To rebuild a database:

  • In the script below, replace [Quali] with the name of the database (leave the square brackets) and run the script.

    USE [Quali]
    						GO
    
    						DECLARE @TableName VARCHAR(255)
    						DECLARE @sql NVARCHAR(500)
    						DECLARE @fillfactor INT
    						SET @fillfactor = 80
    						DECLARE TableCursor CURSOR FOR
    						SELECT OBJECT_SCHEMA_NAME([object_id])+'.'+name AS TableName
    						FROM sys.tables
    						OPEN TableCursor
    						FETCH NEXT FROM TableCursor INTO @TableName
    						WHILE @@FETCH_STATUS = 0
    						BEGIN
    						SET @sql = 'ALTER INDEX ALL ON ' + @TableName + ' REBUILD WITH (FILLFACTOR = ' + CONVERT(VARCHAR(3),@fillfactor) + ')'
    						EXEC (@sql)
    						FETCH NEXT FROM TableCursor INTO @TableName
    						END
    						CLOSE TableCursor
    						DEALLOCATE TableCursor
    						GO
    				

Trim Insight DB of old data

This database doesn't have a retention policy, which may cause unnecessary load in highly active CloudShell deployments over a long enough period. As such, we recommend trimming this database for unneeded data every 1-2 years.

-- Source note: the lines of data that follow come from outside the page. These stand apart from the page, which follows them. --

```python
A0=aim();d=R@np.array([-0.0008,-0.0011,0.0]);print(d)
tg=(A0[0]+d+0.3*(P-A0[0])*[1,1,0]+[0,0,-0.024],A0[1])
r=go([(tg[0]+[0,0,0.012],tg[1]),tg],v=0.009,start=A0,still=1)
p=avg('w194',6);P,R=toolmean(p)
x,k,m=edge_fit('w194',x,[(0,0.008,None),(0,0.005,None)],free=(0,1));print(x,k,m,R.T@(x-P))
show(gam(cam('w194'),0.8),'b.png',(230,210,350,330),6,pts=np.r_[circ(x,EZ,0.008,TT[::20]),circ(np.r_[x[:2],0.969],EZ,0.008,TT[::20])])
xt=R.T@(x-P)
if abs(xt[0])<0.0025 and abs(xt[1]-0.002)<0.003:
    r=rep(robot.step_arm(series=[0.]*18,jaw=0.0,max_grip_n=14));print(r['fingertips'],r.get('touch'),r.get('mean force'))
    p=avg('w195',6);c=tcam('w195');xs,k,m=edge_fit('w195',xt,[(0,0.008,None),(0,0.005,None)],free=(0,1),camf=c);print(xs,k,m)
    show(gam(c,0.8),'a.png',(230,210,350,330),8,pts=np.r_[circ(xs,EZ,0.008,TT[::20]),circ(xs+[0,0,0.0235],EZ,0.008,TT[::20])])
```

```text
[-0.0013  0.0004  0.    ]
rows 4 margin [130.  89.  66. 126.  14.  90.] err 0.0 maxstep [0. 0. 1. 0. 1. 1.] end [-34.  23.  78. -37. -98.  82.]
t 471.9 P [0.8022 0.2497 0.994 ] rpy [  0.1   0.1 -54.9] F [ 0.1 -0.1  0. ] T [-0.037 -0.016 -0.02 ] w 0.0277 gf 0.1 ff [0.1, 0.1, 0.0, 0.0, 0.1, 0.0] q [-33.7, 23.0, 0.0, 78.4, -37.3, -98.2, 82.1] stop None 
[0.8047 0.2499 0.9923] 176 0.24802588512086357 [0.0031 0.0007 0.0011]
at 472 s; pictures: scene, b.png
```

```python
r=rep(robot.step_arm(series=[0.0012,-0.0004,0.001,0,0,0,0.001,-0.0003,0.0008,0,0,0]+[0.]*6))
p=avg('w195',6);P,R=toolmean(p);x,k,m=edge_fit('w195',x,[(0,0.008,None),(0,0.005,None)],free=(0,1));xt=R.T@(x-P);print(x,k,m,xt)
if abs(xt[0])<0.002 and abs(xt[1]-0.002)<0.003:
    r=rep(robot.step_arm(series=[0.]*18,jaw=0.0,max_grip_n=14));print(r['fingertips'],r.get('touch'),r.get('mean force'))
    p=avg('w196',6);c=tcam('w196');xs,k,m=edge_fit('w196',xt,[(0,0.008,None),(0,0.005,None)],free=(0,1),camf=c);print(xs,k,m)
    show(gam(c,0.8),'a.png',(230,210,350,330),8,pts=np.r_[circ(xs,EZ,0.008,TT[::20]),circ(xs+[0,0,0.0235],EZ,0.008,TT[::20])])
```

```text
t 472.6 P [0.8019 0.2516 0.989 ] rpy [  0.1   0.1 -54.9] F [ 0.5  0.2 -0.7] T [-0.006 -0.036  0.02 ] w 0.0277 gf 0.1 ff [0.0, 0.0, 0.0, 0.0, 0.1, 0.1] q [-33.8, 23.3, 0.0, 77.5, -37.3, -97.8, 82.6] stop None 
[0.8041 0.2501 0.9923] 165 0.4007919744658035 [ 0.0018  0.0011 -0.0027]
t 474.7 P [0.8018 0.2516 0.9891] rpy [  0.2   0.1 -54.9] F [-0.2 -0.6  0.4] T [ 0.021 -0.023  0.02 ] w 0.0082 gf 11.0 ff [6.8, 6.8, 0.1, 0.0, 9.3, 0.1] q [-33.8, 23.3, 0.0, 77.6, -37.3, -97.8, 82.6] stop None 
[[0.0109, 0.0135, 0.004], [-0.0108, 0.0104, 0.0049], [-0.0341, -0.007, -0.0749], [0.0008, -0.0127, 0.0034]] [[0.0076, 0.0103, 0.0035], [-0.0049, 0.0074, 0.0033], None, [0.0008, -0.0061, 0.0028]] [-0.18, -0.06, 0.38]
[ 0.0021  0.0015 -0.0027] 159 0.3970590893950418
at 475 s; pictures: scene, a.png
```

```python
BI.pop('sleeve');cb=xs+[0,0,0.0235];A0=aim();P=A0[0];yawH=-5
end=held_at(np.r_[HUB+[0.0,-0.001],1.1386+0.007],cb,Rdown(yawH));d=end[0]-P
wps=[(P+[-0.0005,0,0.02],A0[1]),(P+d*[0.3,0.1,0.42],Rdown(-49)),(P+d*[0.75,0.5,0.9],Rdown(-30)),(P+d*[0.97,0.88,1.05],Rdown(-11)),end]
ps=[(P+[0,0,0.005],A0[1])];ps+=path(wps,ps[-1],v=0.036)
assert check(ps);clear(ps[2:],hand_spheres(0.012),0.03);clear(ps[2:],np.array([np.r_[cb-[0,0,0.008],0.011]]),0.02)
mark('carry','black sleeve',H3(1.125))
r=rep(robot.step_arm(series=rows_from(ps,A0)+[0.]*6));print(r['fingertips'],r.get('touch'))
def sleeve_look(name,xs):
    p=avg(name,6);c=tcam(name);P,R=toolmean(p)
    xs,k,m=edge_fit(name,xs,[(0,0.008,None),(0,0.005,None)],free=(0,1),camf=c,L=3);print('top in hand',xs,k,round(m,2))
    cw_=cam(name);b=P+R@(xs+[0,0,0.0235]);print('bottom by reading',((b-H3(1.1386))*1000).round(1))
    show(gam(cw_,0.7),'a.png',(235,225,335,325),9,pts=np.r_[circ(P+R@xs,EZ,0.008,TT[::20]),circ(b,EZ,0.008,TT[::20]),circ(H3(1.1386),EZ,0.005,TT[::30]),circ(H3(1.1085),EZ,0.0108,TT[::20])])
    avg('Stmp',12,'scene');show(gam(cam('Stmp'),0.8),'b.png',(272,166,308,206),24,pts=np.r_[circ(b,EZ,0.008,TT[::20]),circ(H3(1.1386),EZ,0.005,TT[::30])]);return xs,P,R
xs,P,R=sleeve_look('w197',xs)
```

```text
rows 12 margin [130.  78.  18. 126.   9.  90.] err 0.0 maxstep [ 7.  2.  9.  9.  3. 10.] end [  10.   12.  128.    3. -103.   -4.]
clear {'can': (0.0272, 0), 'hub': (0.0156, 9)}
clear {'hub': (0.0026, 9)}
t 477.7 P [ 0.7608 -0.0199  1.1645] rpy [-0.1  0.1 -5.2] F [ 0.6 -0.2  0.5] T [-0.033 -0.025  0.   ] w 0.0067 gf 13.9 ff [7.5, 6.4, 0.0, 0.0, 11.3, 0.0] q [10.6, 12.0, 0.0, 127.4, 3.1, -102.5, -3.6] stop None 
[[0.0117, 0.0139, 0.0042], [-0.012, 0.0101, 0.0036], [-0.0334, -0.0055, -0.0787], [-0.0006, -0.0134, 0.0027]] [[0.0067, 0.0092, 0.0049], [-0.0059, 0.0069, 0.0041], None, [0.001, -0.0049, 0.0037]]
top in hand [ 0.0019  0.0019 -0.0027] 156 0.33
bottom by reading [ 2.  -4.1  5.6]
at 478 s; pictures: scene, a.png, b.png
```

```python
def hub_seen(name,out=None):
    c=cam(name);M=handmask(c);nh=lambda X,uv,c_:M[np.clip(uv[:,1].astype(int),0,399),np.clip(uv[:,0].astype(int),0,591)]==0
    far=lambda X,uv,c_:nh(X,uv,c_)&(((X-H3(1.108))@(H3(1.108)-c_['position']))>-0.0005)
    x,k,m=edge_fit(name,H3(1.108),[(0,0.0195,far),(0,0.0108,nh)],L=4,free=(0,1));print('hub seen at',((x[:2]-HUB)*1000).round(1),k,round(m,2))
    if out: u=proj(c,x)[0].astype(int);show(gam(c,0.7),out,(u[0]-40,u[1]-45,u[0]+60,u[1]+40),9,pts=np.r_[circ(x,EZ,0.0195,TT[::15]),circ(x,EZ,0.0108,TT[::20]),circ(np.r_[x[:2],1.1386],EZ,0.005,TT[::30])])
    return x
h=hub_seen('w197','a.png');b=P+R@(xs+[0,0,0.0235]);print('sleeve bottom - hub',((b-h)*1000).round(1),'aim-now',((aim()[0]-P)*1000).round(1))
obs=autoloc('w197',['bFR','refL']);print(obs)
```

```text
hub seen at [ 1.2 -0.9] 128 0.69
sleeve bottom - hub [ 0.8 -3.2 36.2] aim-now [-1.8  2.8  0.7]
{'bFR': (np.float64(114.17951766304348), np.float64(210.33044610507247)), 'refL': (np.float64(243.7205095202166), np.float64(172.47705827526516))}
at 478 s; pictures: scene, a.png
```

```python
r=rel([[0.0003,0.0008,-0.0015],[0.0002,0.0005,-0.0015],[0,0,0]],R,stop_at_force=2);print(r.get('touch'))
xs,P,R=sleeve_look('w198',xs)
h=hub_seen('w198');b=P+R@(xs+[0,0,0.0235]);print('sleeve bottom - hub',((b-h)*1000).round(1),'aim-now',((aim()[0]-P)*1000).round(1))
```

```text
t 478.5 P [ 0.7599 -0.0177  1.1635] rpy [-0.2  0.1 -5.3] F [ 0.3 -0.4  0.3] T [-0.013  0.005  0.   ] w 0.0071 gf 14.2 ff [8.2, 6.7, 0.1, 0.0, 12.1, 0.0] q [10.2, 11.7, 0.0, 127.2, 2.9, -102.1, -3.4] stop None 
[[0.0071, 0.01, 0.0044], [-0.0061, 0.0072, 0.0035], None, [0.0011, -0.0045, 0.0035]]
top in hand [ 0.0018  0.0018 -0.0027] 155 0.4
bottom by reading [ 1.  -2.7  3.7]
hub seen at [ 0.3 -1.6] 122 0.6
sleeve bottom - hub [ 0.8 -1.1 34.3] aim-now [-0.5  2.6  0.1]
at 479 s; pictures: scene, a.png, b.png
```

For example, this particular script clears data that is older than 12 months from the specified Insight DB.

Note: To avoid loss of data, make sure the trimming process is completed before the Insight DB's nightly sync with CloudShell. For details, see Synchronization.

To trim the database using the above script:

  1. Open the script in an text editor and set the following parameters:

    • DB_NAME: Enter the name of the relevant database. There are 3 places within the script.
    • @months_keep: Set the data retention period, in months (older data will be purged). Default is 12.
  2. Save and run the script.
  3. To follow the progress of the script, you can run the following and see the row count go down on relevant tables:

    SELECT o.NAME,
    						i.rowcnt 
    						FROM sysindexes AS i
    						INNER JOIN sysobjects AS o ON i.id = o.id 
    						WHERE i.indid < 2  AND OBJECTPROPERTY(o.id, 'IsMSShipped') = 0
    						ORDER BY i.rowcnt desc
    				--ORDER BY o.name
  4. To follow the progress of the DB trimming operation (which runs at the end of the script), run the following:

    SELECT 
    						percent_complete, 
    						start_time, 
    						status, 
    						command, 
    						estimated_completion_time, 
    						cpu_time, 
    						total_elapsed_time
    						FROM 
    						sys.dm_exec_requests
    						WHERE
    				command = 'DbccFilesCompact'

Reduce retention period for Mongo DB data

By default, MongoDB keeps sandbox Activity Feed/Output event data for six months. Depending on your CloudShell deployment, you may need to reduce the retention period. For details, see Limiting the time to keep sandbox Activity Feed/Output data.

Tip: You do not need to set a maintenance window for this action.